The statement hangs between us. This realm . As if there are others. Like I’ve crossed some boundary between worlds. That can’t be true. It shouldn’t be. But?—

“Where am I then?” Fear for what the answer might be makes my voice shake.

“This realm is called Meridian.”

A name I’ve never heard of. A place that sounds like it belongs in a storybook. A man who looks like a villain from a fairy tale.

My head hurts.

“I need to go home.” The words come out hollow.

“Perhaps you will. In time.”

“I don’t want perhaps . I don’t want in time! I want to leave now .” Anger burns through my fear. “You know something. You know how I got here.”

His expression doesn’t change. “What makes you think that?”

“You’re too calm. Finding a stranger in your home … a place you insist has no door … should have surprised you, but you’re acting like you … expected me.” I push to my feet again. “Tell me how I got here.”

“How do you think it happened?” One dark eyebrow lifts.

“If I knew that, I wouldn’t be asking, would I?” Frustration hits hard, twisting in my gut, threatening to bring up the water I’ve drunk. “People don’t just vanish from city streets and appear in deserts. It’s not possible.”

“There you go saying what happened isn’t possible again.”

“Because things like that don’t happen in my world.”

“Don’t they?” He rises from his chair with fluid grace. “Strange occurrences. Inexplicable events. Things that defy rational explanation. Has your world truly eliminated all mysteries?”

“This isn’t a mystery. This is—” The rest won’t come. I don’t have the words.

He moves to a bookshelf, and selects a new book. “When faced with the impossible, one must reconsider what is possible.”

“Stop being cryptic. Just tell me what’s going on.”

He turns to face me. “Would you believe me if I did?”

The question catches me off guard. Would I? Could any explanation for this situation make any sense?

“Try me. ”

“Very well.” He puts the book back and returns to his desk. “What do you know of doors?”

“What?” The question throws me. That wasn’t what I expected him to say.

“Doors. Their purpose. Their function.”

“They … let people in and out of places. What kind of question is that?”

“A fundamental one.” He sits down. “Doors connect spaces. They allow passage between separate domains.”

“I know what doors do.”

“Do you? What if I told you that some doors connect more than rooms or buildings?
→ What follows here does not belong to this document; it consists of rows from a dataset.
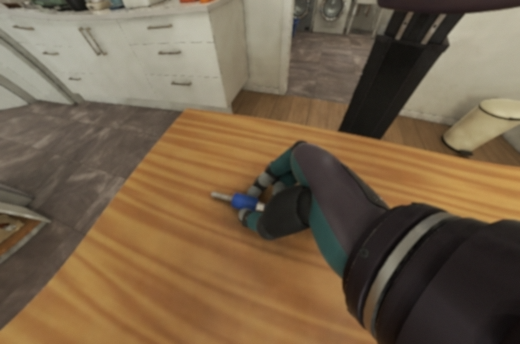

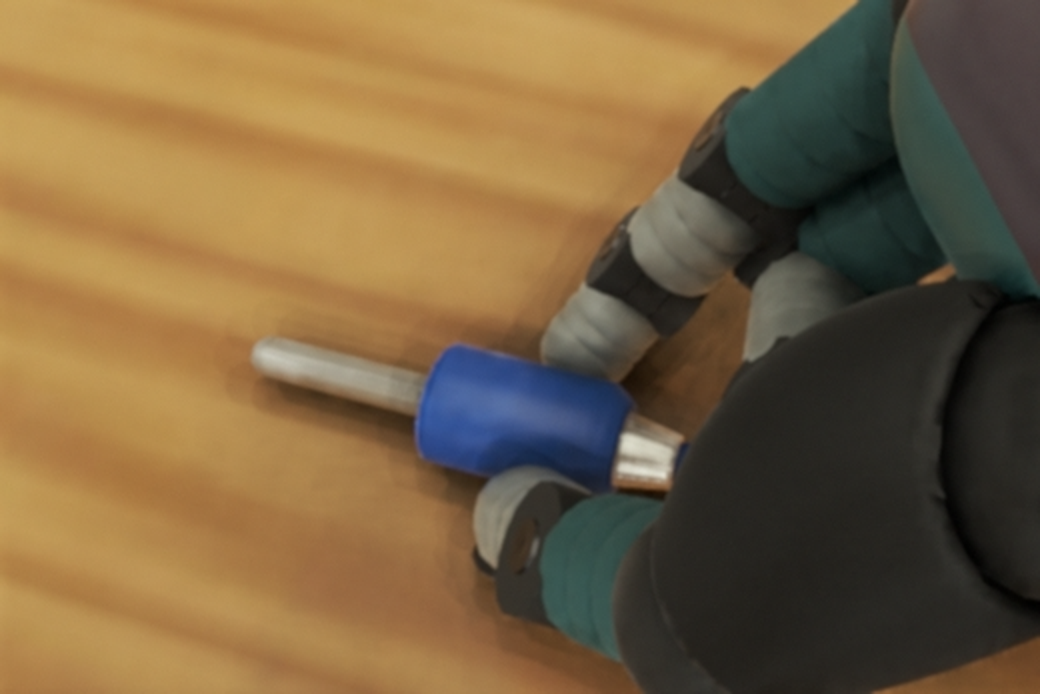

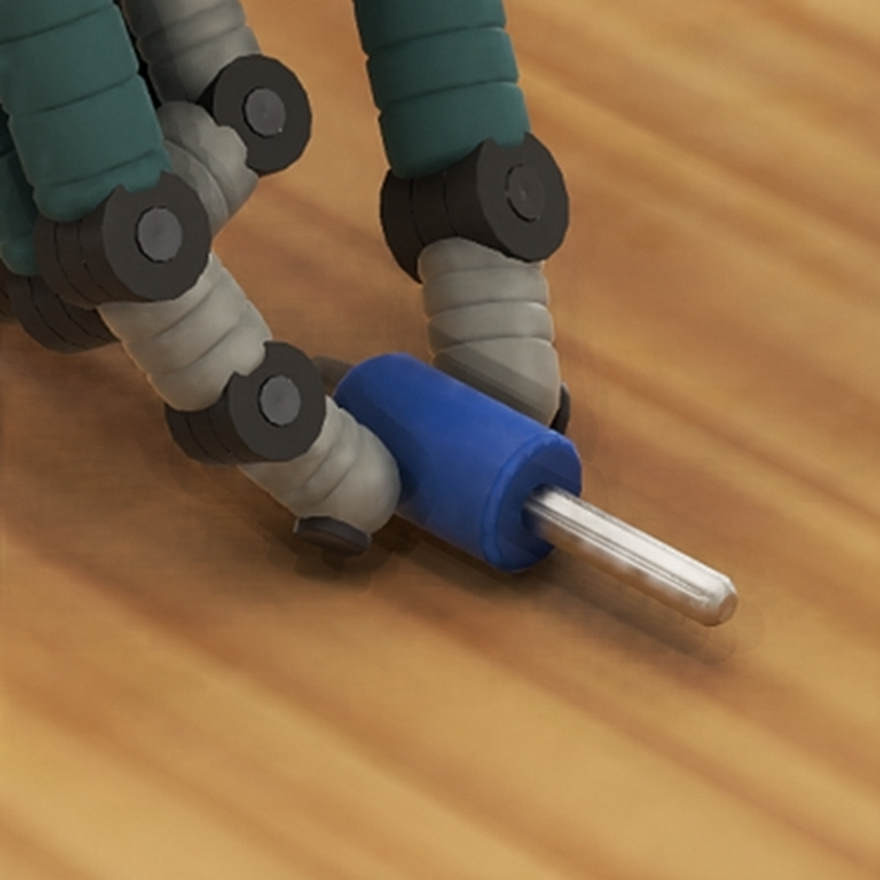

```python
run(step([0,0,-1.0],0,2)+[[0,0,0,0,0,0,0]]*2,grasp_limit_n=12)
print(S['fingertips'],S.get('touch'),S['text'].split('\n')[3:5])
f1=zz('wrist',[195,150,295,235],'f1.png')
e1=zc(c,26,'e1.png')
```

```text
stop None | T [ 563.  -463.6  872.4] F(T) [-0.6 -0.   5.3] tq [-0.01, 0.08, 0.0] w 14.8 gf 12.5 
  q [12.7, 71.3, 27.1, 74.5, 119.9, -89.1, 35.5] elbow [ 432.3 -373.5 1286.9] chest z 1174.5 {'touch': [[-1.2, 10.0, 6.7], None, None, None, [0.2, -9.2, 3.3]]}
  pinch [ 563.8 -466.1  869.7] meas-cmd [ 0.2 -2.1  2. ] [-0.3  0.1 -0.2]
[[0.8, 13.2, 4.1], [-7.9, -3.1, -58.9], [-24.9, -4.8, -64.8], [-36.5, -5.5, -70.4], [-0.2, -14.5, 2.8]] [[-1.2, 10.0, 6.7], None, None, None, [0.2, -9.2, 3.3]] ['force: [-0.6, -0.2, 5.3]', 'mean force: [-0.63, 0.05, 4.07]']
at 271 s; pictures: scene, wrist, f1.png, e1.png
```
What if some connect entirely different worlds?”

“That’s …” I was about to say impossible, but the look on his face stops me.

“Impossible? I’m beginning to think that's your favorite word.” The black of his eyes changes slightly, lightens, gleams. Is he laughing at me? “Yet here you stand, in a tower you entered through a door that shouldn’t exist, in a land you’ve never heard of.”

When he puts it like that …

“Are you saying …” I struggle to form the thought. “That I’ve somehow … crossed into another world ?”

“I’m saying it’s the only explanation that best fits your circumstances. You were in a place called Chicago. Now you’re here. The geography you know doesn’t exist in this realm. The simplest conclusion is that you have crossed between worlds.”

The words should sound insane. They should be the ravings of a madman. But something inside me recognizes them as true. It explains the inexplicable—how I could step from a rainy Chicago street into a desert in an instant.

“How?” My voice is barely more than a whisper. “How can that happen?”

“ That is a far more interesting question.” He flips open the book on his desk. “And one I don’t have an answer to yet.”

I don’t believe him. “You’re keeping something back.”